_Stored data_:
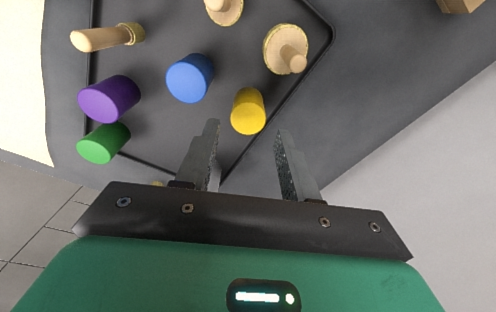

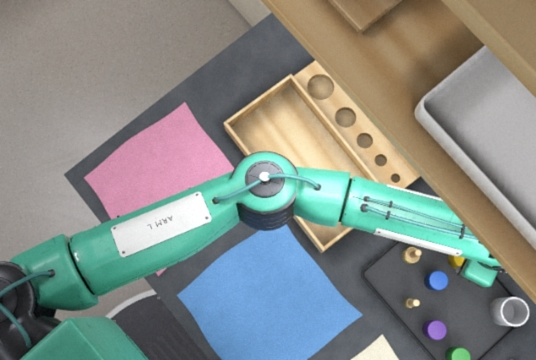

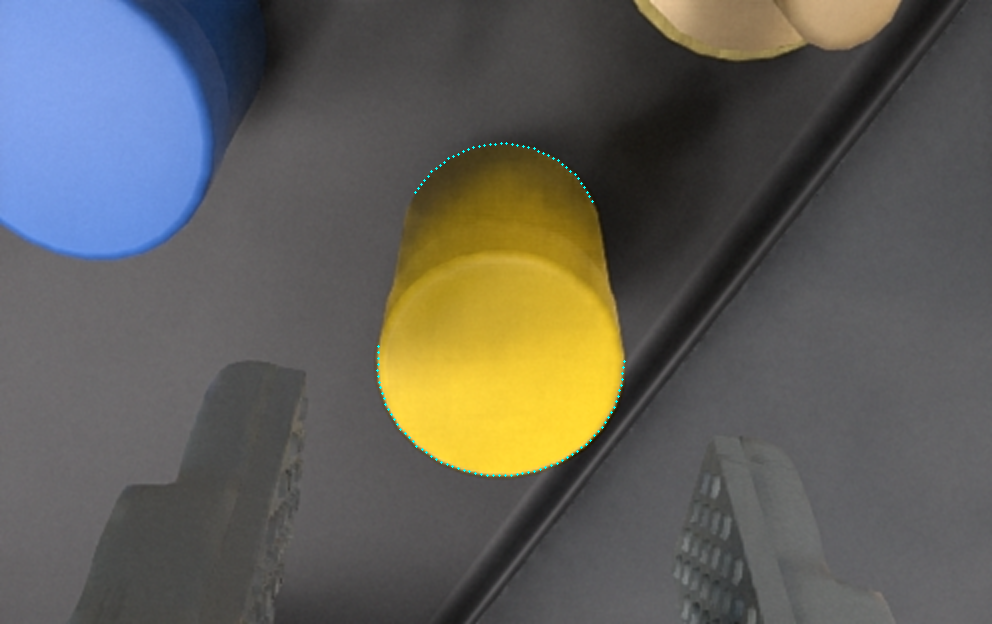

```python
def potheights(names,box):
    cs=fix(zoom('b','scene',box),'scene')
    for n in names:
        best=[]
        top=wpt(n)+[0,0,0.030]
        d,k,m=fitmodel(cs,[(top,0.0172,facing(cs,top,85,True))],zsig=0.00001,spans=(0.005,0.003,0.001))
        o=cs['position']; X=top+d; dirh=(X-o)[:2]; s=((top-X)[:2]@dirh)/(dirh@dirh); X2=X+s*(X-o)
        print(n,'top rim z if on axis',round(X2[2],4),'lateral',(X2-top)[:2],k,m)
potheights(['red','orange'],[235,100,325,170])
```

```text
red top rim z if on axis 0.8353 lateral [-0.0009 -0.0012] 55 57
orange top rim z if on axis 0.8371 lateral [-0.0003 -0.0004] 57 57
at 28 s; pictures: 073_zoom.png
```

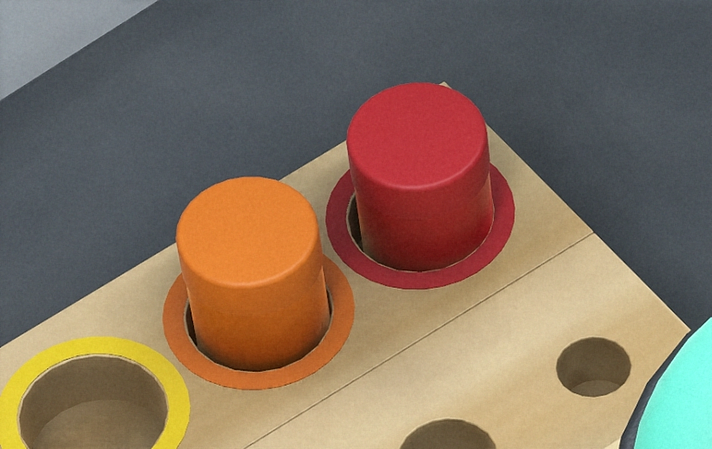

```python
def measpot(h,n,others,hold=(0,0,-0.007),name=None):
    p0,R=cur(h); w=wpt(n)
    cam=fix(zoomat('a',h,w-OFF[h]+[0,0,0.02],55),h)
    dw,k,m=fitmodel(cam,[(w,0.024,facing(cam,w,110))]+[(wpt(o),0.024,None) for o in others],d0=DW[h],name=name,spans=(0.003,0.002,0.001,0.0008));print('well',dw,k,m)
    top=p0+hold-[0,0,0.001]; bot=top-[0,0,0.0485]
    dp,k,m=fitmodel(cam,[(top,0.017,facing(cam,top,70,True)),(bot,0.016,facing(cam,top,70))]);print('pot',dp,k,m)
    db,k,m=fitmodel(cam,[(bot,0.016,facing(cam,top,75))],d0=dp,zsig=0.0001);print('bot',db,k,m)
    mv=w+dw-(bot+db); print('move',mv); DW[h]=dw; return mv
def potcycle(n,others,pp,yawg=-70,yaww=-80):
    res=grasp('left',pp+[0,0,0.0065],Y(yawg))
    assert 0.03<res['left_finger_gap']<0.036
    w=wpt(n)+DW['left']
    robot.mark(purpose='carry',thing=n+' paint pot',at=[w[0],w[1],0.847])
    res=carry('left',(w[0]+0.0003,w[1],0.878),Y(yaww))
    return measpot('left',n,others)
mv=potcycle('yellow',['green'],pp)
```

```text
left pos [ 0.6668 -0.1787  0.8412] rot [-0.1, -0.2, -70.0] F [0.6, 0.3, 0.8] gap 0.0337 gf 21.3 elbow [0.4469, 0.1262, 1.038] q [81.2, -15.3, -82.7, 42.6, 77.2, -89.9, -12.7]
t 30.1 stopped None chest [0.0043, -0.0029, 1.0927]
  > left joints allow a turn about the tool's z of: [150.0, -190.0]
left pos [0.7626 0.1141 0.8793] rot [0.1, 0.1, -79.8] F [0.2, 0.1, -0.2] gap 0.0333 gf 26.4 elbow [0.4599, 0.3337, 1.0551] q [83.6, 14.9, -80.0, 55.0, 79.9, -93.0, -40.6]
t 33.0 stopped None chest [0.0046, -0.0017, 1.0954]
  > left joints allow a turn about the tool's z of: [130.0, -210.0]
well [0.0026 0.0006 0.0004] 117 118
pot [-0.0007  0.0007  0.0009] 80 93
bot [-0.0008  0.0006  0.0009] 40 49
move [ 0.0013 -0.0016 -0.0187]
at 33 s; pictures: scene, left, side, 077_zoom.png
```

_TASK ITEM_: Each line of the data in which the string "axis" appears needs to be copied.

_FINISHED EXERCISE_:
        print(n,'top rim z if on axis',round(X2[2],4),'lateral',(X2-top)[:2],k,m)
red top rim z if on axis 0.8353 lateral [-0.0009 -0.0012] 55 57
orange top rim z if on axis 0.8371 lateral [-0.0003 -0.0004] 57 57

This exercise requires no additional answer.